On the road, I see a support vehicle every five to six miles. The crew will fill up my water bottles, I might have some fuel or take on some food. I won’t physically stop each time, most of the time I’ll just walk through. Sometimes at the start if I'm feeling good, I prefer to keep moving, but there will be times I need to stop. I learnt a routine that really worked doing the 48:30. It was obviously different doing a marathon in every county, as we then had to travel about an hour to get into the next county to start again. But we're doing a similar thing: I'm running from the morning until early afternoon – around 30 miles – then I'll stop, eat something more substantial and have a NuCalm nap for 40 minutes to an hour. If you sleep for 30 minutes, it feels like three hours and takes you down to restorative and REM sleep, which is when your body best recovers. Then I'll wake up for a bit more fuel and I'll go again. I’ve found I come out of this routine way more calm and mentally prepared. It’s much better than doing 50 miles in one long slog, crashing at the end of the day, and doing it all over again the next day.
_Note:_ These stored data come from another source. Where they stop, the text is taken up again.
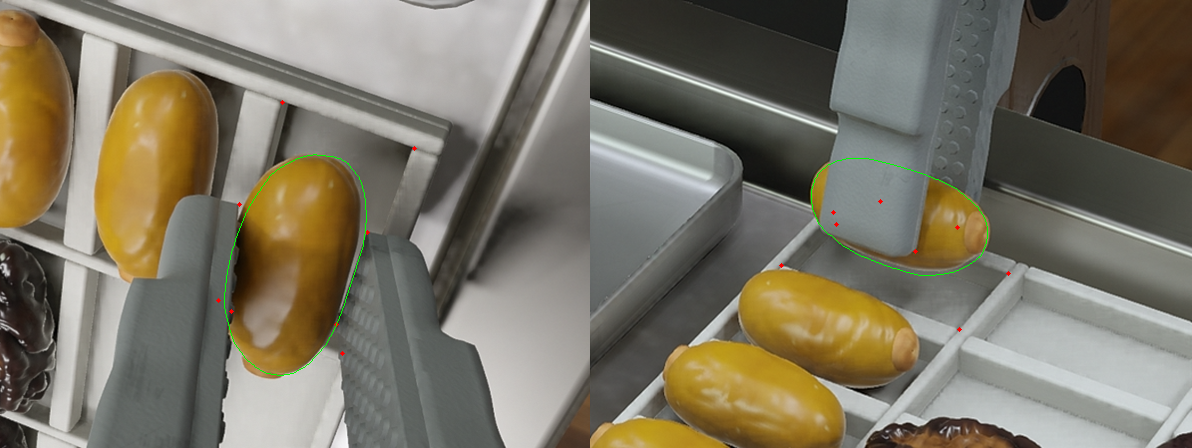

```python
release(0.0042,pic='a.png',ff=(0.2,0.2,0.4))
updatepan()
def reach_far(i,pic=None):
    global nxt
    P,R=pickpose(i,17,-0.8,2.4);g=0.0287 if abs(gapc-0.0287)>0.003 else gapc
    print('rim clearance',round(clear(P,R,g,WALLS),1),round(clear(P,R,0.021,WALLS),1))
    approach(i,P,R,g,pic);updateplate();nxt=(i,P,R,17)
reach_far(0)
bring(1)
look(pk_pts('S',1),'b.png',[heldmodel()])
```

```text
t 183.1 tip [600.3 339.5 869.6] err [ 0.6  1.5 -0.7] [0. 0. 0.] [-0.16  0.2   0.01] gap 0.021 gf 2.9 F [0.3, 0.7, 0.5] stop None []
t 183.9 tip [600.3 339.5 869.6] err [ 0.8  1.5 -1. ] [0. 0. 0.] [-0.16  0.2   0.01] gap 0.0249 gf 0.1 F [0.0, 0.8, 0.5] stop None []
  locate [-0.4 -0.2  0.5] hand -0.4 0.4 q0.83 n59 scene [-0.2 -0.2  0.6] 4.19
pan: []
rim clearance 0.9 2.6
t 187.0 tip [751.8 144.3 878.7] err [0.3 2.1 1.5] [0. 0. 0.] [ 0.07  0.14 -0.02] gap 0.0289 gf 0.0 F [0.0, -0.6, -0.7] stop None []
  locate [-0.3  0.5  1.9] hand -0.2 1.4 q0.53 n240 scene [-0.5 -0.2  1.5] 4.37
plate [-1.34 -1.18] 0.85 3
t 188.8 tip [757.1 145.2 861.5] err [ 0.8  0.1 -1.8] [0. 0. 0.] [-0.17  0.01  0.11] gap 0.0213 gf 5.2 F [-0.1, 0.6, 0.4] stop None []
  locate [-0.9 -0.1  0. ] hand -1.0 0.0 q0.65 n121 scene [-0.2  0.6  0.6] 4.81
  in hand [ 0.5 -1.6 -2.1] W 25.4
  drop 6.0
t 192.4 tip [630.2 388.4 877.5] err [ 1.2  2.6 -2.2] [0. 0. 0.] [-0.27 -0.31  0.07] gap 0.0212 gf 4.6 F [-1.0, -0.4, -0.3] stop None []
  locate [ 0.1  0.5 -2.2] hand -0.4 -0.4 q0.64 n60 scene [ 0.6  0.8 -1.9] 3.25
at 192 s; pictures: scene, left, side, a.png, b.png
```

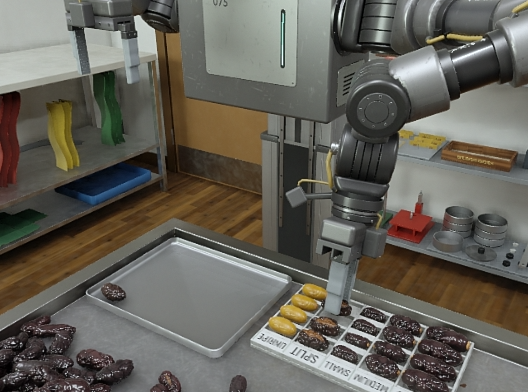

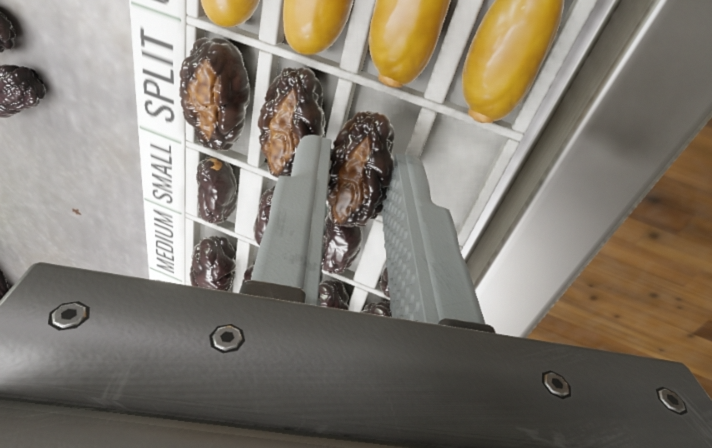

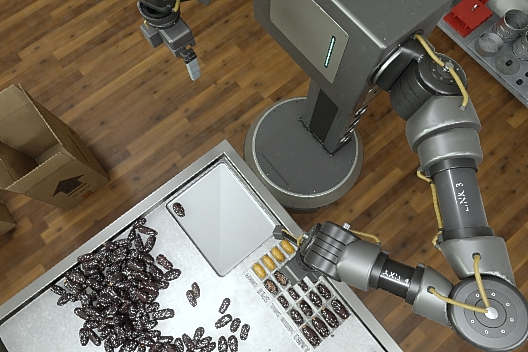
The wheels will fall off at some stage – and you never know when that might happen. You always get to a point when everything sucks and it’s hard, but then your body adjusts to what you're doing. Generally speaking, it takes two weeks to fully get into this kind of thing. Once you've gone through two weeks, it gets progressively harder and you feel like you want to quit – then your body adapts to what you're doing, you wake up every morning, soak it up and decide, “Okay, this is what we do now.” When I'm on these challenges I'll speak to my individual limbs to encourage them, especially if, say, my knees are sore one day, so I disassociate my mind from my body.

Once a challenge is over, it isn’t easy to return to normal. There will be a real high along the way and when we finish. I’m totally absorbed in just one thing, one narrative and one job every day – my mileage. The crew does everything else for me. When you finish, the elation is naturally followed by a low: “Now what do I do?” Naturally, there’s a lot less interest in the challenge once it’s complete, so people stop caring and you have to re-enter society. It's not easy and I know I'll go through a possible two-week comedown where I'm not hyped about anything. But it’s also a time of reflection – you need a cool-off period to consider what you've done.
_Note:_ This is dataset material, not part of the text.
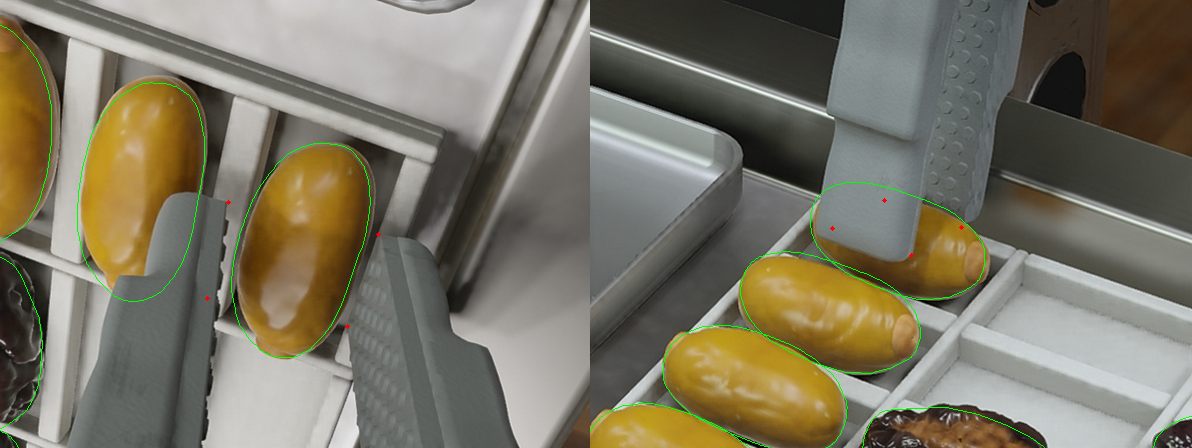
When it’s all over, I'll probably go on holiday. I’ll have about 10 days left on my ESTA so it will be nice to relax then head home to see family and friends back in my small hometown in Bedfordshire. But after that, I have a plan to live in 12 different places for a month each for my 30th year on earth. The idea isn’t fully formed, but it’s largely based around international events and festivals – such as Rio carnival and Purim in Israel. I don't want to do the normal touristy stuff. I want to find what the locals are doing. I’ll still be running – as that's my way of exploring and expressing myself – but I have this fantasy where I will learn to cook with someone that knows the local cuisine, like a grandma who’s lived there her whole life. It’ll be a year of learning – I've surfed before, but I'd like to learn to surf properly, and I’d love to get my skydiving, free diving and motorbike licences.
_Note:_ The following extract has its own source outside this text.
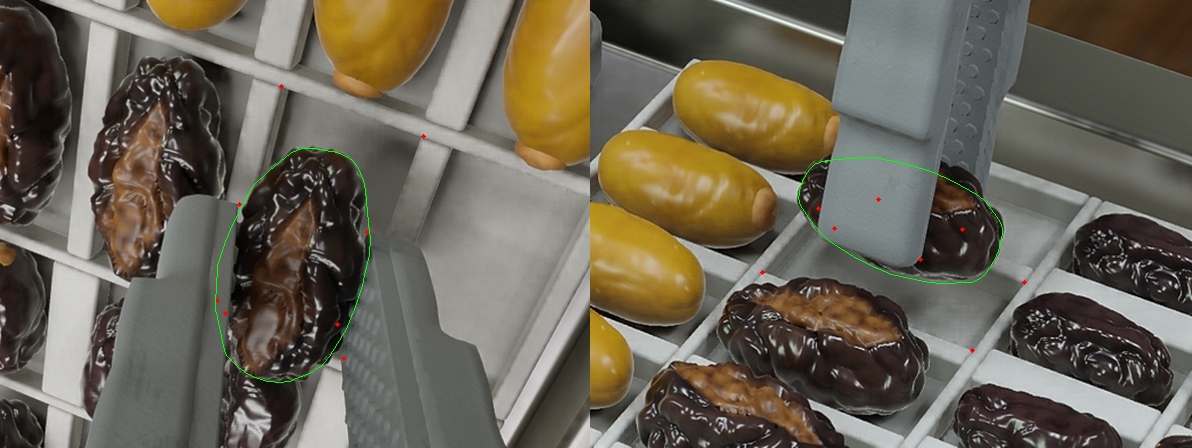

I really respect the version of myself I was when I did my very first challenge. That's why I've been chasing to get to that same level of being physically and mentally destroyed – and I’m certain I’m going to experience that on this challenge. But the other thing I’m really proud of is raising over £100,000 for charity. MacMillan have told me what that money goes towards, which is really rewarding. It’s a great cause and I saw what the MacMillan nurses did for my mum, so knowing that I funded two of those nurses for a year is incredible. This time, I’m raising money for MacMillan in the UK and the American Cancer Society, because they do something similar with support but also fund cancer research, so it's nice to feel like I’m hitting cancer from both sides.